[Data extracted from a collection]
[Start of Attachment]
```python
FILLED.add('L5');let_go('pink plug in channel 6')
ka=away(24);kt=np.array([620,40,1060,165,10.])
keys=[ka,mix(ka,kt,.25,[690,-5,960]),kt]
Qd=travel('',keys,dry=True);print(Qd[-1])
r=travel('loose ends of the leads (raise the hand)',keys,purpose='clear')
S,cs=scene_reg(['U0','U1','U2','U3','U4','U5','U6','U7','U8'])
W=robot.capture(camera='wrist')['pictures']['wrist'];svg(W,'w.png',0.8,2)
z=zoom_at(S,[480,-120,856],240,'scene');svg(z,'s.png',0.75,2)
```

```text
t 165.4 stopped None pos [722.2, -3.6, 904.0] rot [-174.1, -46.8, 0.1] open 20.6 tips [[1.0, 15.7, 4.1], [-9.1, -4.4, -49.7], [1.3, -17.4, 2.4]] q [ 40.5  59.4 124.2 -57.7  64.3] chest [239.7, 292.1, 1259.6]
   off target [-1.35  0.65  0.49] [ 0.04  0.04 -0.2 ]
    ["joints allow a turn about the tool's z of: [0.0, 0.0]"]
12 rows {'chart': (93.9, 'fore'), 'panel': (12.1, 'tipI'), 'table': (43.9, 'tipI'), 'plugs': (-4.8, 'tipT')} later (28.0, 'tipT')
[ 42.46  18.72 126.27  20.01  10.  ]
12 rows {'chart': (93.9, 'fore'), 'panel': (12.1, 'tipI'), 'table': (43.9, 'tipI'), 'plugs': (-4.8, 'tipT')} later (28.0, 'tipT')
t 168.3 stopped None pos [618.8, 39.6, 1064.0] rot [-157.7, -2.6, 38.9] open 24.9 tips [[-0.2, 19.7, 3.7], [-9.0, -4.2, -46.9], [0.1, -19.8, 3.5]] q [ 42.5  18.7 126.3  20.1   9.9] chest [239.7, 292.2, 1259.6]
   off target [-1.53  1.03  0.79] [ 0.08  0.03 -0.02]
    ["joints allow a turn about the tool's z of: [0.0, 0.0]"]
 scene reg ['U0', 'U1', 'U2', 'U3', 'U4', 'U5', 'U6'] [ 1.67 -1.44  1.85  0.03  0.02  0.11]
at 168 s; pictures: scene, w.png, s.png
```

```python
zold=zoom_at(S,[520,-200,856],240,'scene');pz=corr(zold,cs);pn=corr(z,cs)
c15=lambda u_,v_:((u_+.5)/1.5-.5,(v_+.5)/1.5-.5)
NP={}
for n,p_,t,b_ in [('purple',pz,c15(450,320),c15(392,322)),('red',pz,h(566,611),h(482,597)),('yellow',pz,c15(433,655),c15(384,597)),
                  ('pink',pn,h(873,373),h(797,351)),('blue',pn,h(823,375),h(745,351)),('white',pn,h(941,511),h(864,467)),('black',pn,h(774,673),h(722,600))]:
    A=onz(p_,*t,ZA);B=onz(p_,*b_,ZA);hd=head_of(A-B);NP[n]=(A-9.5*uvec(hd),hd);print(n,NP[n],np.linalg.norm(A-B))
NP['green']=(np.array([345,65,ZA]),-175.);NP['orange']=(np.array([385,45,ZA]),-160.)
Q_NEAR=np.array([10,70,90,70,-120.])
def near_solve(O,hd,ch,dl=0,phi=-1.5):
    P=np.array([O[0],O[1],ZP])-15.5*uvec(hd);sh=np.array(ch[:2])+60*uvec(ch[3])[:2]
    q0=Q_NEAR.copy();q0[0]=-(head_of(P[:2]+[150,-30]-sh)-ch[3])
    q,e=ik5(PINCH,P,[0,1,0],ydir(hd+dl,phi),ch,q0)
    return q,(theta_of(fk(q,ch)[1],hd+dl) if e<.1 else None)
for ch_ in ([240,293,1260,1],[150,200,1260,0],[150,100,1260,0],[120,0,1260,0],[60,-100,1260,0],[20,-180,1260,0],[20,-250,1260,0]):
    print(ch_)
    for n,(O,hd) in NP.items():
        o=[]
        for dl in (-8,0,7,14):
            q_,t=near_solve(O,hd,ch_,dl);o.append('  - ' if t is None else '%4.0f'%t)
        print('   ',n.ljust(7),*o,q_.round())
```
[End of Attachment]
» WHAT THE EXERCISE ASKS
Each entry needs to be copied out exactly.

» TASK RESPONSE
```python
FILLED.add('L5');let_go('pink plug in channel 6')
ka=away(24);kt=np.array([620,40,1060,165,10.])
keys=[ka,mix(ka,kt,.25,[690,-5,960]),kt]
Qd=travel('',keys,dry=True);print(Qd[-1])
r=travel('loose ends of the leads (raise the hand)',keys,purpose='clear')
S,cs=scene_reg(['U0','U1','U2','U3','U4','U5','U6','U7','U8'])
W=robot.capture(camera='wrist')['pictures']['wrist'];svg(W,'w.png',0.8,2)
z=zoom_at(S,[480,-120,856],240,'scene');svg(z,'s.png',0.75,2)
```

```text
t 165.4 stopped None pos [722.2, -3.6, 904.0] rot [-174.1, -46.8, 0.1] open 20.6 tips [[1.0, 15.7, 4.1], [-9.1, -4.4, -49.7], [1.3, -17.4, 2.4]] q [ 40.5  59.4 124.2 -57.7  64.3] chest [239.7, 292.1, 1259.6]
   off target [-1.35  0.65  0.49] [ 0.04  0.04 -0.2 ]
    ["joints allow a turn about the tool's z of: [0.0, 0.0]"]
12 rows {'chart': (93.9, 'fore'), 'panel': (12.1, 'tipI'), 'table': (43.9, 'tipI'), 'plugs': (-4.8, 'tipT')} later (28.0, 'tipT')
[ 42.46  18.72 126.27  20.01  10.  ]
12 rows {'chart': (93.9, 'fore'), 'panel': (12.1, 'tipI'), 'table': (43.9, 'tipI'), 'plugs': (-4.8, 'tipT')} later (28.0, 'tipT')
t 168.3 stopped None pos [618.8, 39.6, 1064.0] rot [-157.7, -2.6, 38.9] open 24.9 tips [[-0.2, 19.7, 3.7], [-9.0, -4.2, -46.9], [0.1, -19.8, 3.5]] q [ 42.5  18.7 126.3  20.1   9.9] chest [239.7, 292.2, 1259.6]
   off target [-1.53  1.03  0.79] [ 0.08  0.03 -0.02]
    ["joints allow a turn about the tool's z of: [0.0, 0.0]"]
 scene reg ['U0', 'U1', 'U2', 'U3', 'U4', 'U5', 'U6'] [ 1.67 -1.44  1.85  0.03  0.02  0.11]
at 168 s; pictures: scene, w.png, s.png
```

```python
zold=zoom_at(S,[520,-200,856],240,'scene');pz=corr(zold,cs);pn=corr(z,cs)
c15=lambda u_,v_:((u_+.5)/1.5-.5,(v_+.5)/1.5-.5)
NP={}
for n,p_,t,b_ in [('purple',pz,c15(450,320),c15(392,322)),('red',pz,h(566,611),h(482,597)),('yellow',pz,c15(433,655),c15(384,597)),
                  ('pink',pn,h(873,373),h(797,351)),('blue',pn,h(823,375),h(745,351)),('white',pn,h(941,511),h(864,467)),('black',pn,h(774,673),h(722,600))]:
    A=onz(p_,*t,ZA);B=onz(p_,*b_,ZA);hd=head_of(A-B);NP[n]=(A-9.5*uvec(hd),hd);print(n,NP[n],np.linalg.norm(A-B))
NP['green']=(np.array([345,65,ZA]),-175.);NP['orange']=(np.array([385,45,ZA]),-160.)
Q_NEAR=np.array([10,70,90,70,-120.])
def near_solve(O,hd,ch,dl=0,phi=-1.5):
    P=np.array([O[0],O[1],ZP])-15.5*uvec(hd);sh=np.array(ch[:2])+60*uvec(ch[3])[:2]
    q0=Q_NEAR.copy();q0[0]=-(head_of(P[:2]+[150,-30]-sh)-ch[3])
    q,e=ik5(PINCH,P,[0,1,0],ydir(hd+dl,phi),ch,q0)
    return q,(theta_of(fk(q,ch)[1],hd+dl) if e<.1 else None)
for ch_ in ([240,293,1260,1],[150,200,1260,0],[150,100,1260,0],[120,0,1260,0],[60,-100,1260,0],[20,-180,1260,0],[20,-250,1260,0]):
    print(ch_)
    for n,(O,hd) in NP.items():
        o=[]
        for dl in (-8,0,7,14):
            q_,t=near_solve(O,hd,ch_,dl);o.append('  - ' if t is None else '%4.0f'%t)
        print('   ',n.ljust(7),*o,q_.round())
```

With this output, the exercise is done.